The United States continues to lead globally in privately held technology companies valued at over $1 billion, significantly outpacing Europe and China. This dominance is supported by a robust venture capital environment where risk capital fuels entrepreneurship, allowing American startups to raise substantial funds despite high failure risks. In contrast, Europe produces approximately 85% fewer tech unicorns than the U.S. and receives only 20% of its venture capital funding, hindered by fragmented markets, slower regulatory processes, and limited research and development investment. Private equity firms are currently facing challenges due to a stagnant dealmaking climate, with exit opportunities scarce amid postponed IPOs and stalled transactions. As a result, firms are increasingly turning to niche securitized products, such as Collateralised Fund Obligations, to generate liquidity, although some experts caution about the transparency and accounting of these instruments. According to a Bain & Co. report, private equity funds hold around 30,000 unsold companies valued at about $3.6 trillion, reflecting pressure from investors seeking cash returns.

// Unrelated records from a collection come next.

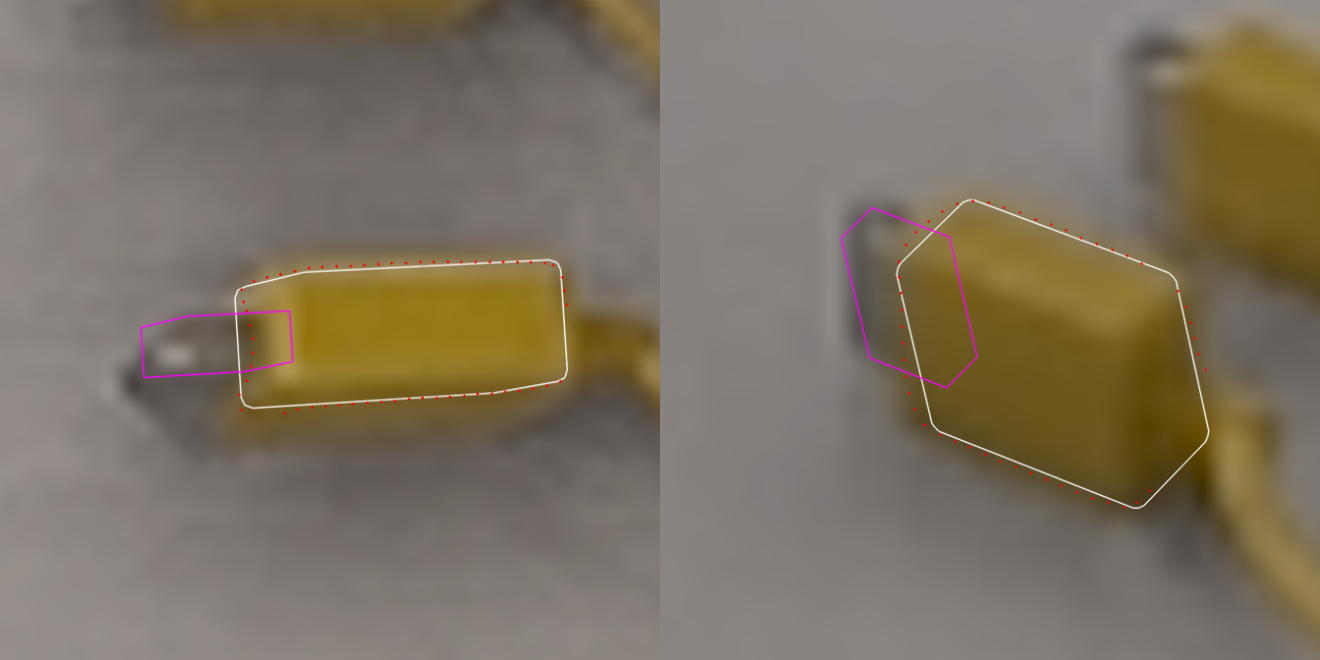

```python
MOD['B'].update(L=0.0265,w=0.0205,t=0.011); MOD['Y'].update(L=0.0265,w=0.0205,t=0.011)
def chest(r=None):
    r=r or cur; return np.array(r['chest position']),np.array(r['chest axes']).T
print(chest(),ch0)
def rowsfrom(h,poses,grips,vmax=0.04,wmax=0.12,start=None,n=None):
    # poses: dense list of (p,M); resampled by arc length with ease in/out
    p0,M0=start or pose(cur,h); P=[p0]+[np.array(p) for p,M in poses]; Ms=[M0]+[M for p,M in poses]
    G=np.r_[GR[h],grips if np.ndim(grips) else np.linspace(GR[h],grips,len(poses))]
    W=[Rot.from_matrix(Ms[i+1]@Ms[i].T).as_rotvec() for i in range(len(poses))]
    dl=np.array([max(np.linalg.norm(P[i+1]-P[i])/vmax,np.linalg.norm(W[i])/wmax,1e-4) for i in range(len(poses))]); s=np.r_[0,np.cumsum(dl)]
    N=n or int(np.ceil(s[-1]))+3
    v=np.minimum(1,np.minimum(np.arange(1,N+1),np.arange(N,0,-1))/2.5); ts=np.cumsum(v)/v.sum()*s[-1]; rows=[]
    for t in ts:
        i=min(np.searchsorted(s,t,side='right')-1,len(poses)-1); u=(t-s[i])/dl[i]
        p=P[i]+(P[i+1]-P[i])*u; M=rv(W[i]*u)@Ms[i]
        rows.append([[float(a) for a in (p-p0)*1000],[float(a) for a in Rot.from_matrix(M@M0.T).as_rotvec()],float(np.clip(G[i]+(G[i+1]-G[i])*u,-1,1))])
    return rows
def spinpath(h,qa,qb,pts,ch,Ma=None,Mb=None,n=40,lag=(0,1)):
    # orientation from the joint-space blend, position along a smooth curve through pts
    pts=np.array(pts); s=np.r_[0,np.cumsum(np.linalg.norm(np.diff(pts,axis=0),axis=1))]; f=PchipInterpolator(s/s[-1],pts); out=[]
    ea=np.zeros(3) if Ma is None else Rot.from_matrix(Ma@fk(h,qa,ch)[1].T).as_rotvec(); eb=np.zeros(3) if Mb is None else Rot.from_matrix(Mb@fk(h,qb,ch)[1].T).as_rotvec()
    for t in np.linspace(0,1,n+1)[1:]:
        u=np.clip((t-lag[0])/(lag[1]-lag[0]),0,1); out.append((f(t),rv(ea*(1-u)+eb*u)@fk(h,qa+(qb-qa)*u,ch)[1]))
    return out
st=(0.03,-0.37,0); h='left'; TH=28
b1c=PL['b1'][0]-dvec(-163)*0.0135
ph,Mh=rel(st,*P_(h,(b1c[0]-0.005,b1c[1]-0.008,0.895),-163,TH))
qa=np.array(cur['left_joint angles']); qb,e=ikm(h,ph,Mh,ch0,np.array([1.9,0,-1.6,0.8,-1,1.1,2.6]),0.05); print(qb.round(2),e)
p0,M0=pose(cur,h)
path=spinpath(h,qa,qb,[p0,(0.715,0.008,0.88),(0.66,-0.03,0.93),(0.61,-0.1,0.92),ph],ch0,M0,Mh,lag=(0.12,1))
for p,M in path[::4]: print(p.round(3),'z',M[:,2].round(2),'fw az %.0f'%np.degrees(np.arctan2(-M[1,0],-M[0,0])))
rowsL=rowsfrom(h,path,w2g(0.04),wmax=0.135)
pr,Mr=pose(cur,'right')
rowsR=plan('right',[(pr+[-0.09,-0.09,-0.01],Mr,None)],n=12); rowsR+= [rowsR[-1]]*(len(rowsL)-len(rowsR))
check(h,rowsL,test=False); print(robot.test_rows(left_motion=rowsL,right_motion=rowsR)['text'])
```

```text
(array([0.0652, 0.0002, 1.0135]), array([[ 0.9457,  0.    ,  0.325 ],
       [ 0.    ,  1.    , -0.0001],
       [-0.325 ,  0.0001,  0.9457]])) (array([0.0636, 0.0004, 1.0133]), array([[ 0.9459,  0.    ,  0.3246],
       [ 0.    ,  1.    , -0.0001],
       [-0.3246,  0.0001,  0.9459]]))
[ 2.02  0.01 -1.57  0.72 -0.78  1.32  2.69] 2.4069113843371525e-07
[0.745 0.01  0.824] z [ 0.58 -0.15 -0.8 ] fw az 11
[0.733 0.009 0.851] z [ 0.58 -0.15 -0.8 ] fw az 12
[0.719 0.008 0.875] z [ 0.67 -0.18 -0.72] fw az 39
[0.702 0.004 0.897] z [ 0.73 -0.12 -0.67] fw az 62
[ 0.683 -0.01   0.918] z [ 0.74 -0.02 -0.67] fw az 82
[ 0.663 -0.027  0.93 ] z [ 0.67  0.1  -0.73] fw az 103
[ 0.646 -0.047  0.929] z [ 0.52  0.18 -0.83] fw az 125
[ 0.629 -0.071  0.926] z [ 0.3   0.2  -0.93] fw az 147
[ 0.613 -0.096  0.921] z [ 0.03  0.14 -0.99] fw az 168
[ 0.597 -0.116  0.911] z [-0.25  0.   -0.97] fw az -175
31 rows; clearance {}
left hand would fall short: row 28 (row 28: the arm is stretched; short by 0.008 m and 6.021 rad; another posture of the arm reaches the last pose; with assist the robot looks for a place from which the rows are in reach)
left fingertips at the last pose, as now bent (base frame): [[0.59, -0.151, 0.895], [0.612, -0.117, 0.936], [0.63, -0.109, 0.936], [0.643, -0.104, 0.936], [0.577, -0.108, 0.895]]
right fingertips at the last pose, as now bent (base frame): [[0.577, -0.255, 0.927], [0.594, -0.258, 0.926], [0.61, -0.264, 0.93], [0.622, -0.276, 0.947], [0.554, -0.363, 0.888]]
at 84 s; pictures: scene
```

Despite these headwinds, there is a growing bullish sentiment among private equity leaders toward the European market, which retains world-class research capabilities but requires improvements in commercialization and distribution strategies to capitalize on its talent pool. Venture capital limited partners are also exploring discounted stakes in funds, signaling shifts in the investment landscape amid economic uncertainties in the U.S. and Europe.

Europe still has world-class research, it just lacks the capitalist spirit and muscle memory for billion dollar go-to-market. Fix distribution, not talent.